SC - Scientists making SC ‘more resilient’ fed up with gender gap in Army Corps and STEM fields
Just a few days after Hurricane Ian whipped 75 mph winds across the Lowcountry, Sonja Zindars arrived at Folly Beach with a high-powered computer strapped to an ATV.
She supervised a male technician, who drove the four-wheeler up and down the dunes, making sure he was surveying enough of the sand to know how much it had changed since Ian swept through.
“The military has the best toys,” joked Zindars, a geographer for the Charleston district office in the Army Corps of Engineers. She spoke with The Post and Courier about why she remains dedicated to her work and the Corps.
“I have a boots-on-the-ground job,” Zindars said. “That’s how I see it.”
Zindars was out on the dunes that overcast October day to understand just how much sand had eroded from that beach. Any forthcoming federal beach renourishment projects will need to add the right amount of sand, not too much, not too little, she said: “Because it’s all about storm protection.”
Zindars was the only female scientist on site that day on Folly Beach. Working for the Corps, that’s nothing new.
The Army Corps of Engineers has a diversity issue.
The ratio of women to men who work at the 200-year-old military division has stagnated for over a decade. The percentage of women in the service has remained at 32 percent since 2010, according to a 2021 report by the U.S. Government Accountability Office. The percentage of Black women has dropped during that same period.
At the Charleston office, things are slightly better. Women make up about 37 percent of the staff. More than a third of all supervisors, who manage the office’s 250 employees, are women.
The Post and Courier spoke with three Army Corps scientists, all at different career stages, to better understand the problems that underlie the division’s gender imbalance.
Whether early in their career or nearing retirement, women at the Charleston office of the Corps are frustrated.
Getting women in the door
Carole Works is the first female chief of the engineering division at the Charleston office. She sees inspiration as key to recruiting more women into this line of work. And she thinks it all needs to start much earlier than college.
“We’re going to Ashley Hall again (this year), and the last time we went there, we met with 11th and 12th graders, and their minds were already made up,” Works said in late January. “We were not convincing them in a one-hour visit about how cool engineering is.”
On Feb. 23, the Corps hosted another engineering recruitment event at the all-girls school in Charleston. It coincided with “Introduce a Girl to Engineering Day” and, this time, the Corps targeted younger students: seventh and eighth graders.

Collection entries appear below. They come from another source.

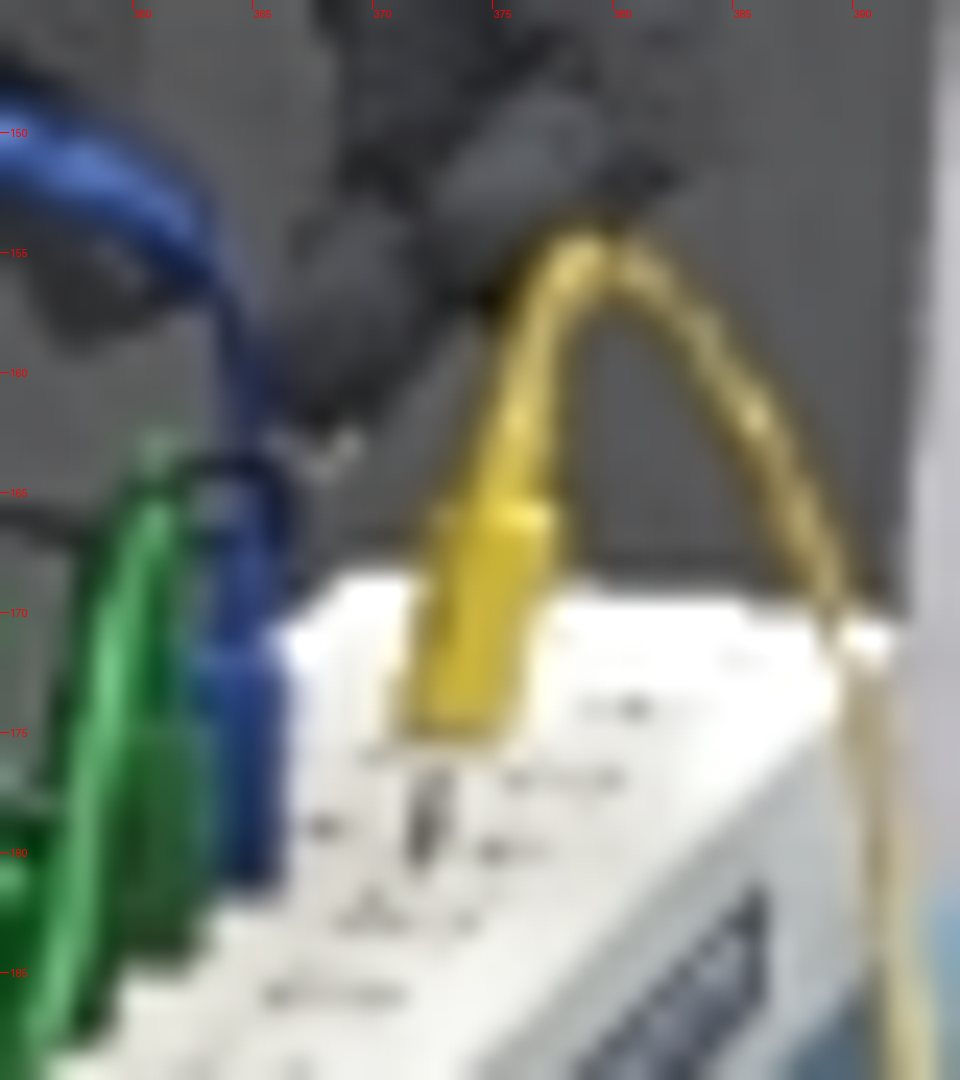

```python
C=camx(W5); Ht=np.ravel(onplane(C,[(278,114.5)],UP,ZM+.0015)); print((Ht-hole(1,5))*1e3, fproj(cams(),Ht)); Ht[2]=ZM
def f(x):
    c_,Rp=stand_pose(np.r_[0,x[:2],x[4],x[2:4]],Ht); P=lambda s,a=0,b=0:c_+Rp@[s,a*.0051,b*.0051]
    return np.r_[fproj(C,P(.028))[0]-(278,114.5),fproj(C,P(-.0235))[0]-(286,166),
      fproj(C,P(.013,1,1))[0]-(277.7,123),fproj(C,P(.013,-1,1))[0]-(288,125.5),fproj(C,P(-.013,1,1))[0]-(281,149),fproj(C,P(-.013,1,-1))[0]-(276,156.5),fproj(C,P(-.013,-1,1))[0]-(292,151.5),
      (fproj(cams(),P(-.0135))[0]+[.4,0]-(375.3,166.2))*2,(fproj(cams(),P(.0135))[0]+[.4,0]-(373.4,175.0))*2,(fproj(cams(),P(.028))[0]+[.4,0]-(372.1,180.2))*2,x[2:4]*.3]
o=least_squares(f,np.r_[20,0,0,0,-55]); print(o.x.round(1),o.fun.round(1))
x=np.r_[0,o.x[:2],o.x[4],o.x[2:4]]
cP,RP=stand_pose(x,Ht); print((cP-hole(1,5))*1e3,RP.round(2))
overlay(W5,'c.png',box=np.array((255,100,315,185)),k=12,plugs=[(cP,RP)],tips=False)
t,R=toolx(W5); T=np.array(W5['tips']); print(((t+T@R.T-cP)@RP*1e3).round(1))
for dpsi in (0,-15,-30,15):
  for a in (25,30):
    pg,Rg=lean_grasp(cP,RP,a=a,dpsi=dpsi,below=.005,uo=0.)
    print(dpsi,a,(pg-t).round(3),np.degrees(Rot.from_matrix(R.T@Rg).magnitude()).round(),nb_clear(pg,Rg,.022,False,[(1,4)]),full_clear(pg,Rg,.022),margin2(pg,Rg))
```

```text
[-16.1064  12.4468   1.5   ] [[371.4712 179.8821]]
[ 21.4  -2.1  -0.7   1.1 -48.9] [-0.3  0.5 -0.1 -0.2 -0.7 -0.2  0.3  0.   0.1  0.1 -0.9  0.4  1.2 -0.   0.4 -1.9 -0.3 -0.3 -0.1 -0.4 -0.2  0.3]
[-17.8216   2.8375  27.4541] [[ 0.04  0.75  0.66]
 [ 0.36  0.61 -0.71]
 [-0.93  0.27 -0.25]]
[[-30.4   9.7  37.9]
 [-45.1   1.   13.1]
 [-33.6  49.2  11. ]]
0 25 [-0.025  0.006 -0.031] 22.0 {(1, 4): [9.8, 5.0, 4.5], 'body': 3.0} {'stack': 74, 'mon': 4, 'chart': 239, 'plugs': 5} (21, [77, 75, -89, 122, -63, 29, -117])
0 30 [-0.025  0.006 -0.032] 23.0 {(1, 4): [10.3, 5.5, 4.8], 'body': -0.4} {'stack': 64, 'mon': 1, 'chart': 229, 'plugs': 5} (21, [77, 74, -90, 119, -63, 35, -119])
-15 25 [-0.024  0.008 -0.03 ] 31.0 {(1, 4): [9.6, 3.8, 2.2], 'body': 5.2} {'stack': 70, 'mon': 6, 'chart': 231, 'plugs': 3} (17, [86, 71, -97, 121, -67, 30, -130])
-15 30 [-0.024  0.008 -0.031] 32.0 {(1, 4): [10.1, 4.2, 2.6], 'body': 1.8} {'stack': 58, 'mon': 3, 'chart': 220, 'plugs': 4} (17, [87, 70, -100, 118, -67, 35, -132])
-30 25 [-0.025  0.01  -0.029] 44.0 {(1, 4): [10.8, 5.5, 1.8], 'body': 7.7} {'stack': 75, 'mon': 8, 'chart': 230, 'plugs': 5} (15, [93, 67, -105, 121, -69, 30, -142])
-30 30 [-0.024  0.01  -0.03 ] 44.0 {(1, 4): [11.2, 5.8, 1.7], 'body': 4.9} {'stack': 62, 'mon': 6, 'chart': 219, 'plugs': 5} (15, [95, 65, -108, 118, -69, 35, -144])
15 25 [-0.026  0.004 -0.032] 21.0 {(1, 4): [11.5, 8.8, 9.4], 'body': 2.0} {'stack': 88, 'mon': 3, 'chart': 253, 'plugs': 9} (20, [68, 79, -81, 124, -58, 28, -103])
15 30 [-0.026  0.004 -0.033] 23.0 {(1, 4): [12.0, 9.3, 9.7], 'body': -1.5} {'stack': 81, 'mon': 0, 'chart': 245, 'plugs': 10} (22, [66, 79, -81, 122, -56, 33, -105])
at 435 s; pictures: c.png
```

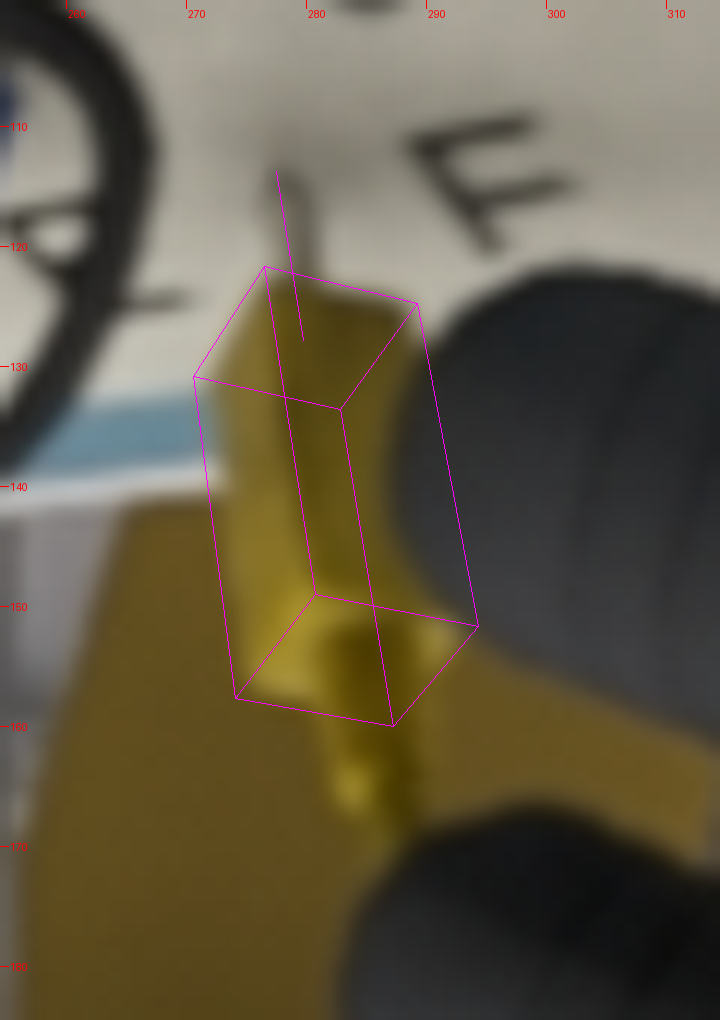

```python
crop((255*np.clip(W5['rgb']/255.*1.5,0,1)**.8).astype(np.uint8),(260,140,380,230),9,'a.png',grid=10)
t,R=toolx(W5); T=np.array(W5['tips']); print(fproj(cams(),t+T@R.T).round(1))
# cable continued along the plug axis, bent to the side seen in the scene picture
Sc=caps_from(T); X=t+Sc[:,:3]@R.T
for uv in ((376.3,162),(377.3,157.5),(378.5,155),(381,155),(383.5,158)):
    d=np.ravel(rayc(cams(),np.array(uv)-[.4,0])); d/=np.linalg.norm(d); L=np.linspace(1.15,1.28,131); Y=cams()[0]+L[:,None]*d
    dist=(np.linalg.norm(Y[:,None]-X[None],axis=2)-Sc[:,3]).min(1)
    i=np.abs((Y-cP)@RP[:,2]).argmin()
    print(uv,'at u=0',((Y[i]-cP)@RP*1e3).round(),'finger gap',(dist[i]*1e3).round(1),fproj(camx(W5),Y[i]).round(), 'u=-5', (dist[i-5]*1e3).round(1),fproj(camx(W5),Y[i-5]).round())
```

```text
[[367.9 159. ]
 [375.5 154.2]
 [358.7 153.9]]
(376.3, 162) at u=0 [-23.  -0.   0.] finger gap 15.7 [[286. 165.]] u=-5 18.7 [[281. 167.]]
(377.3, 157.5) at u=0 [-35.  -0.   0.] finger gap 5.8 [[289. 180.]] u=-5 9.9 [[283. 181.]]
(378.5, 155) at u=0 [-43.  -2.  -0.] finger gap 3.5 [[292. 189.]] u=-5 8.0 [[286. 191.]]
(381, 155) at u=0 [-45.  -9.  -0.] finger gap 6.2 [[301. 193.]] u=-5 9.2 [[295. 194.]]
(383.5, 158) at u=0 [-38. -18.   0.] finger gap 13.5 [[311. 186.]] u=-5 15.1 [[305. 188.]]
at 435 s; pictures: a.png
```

New research confirms Works’ hunch. Reaching kids when they’re young is the best way to dispel culturally ingrained stereotypes. One study found that kids as young as 6 begin to believe false stereotypes that boys are more interested in STEM than girls. STEM is a popular catch-all term for science, technology, engineering and math fields.
Stereotypes alone can’t explain a century of gender imbalance within America’s oldest institution devoted to engineering, which employs 35,000 people nationwide and abroad.

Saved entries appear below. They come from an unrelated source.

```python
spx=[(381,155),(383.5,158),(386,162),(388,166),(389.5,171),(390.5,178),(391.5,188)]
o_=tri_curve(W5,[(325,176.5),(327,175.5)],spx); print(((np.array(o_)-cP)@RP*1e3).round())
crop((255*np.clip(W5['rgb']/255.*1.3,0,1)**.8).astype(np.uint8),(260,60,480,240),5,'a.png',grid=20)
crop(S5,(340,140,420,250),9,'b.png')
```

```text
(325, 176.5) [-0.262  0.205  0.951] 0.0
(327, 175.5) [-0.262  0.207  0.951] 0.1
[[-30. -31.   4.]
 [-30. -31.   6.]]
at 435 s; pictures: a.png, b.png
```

The Corps has trouble recruiting female engineering majors from local universities with engineering programs, including The Citadel. Over the past few years, women from the Charleston office have visited local K-12 schools to try to inspire girls about the work that the Corps does.
“When we put out new intern positions, it’s certainly not 50/50 ... women to men,” said Works. “For every two guys that apply, there’s been one girl.”
Private engineering firms can offer starting salaries more than twice the amount the federal government can offer to new hires with engineering degrees.
“For the poor kids coming out of school, they look at what I can offer, and they’re like, ‘Are you kidding me?’” Works said. “That’s absolutely our biggest problem but, as the federal government, I don’t see that changing any time soon.”
Works said that the Corps is significantly more diverse now than when she started working there in 2012. “The Corps does a great job at promoting women ... once they’re here,” she said.
As the top engineer at the branch, recruiting women is her biggest frustration.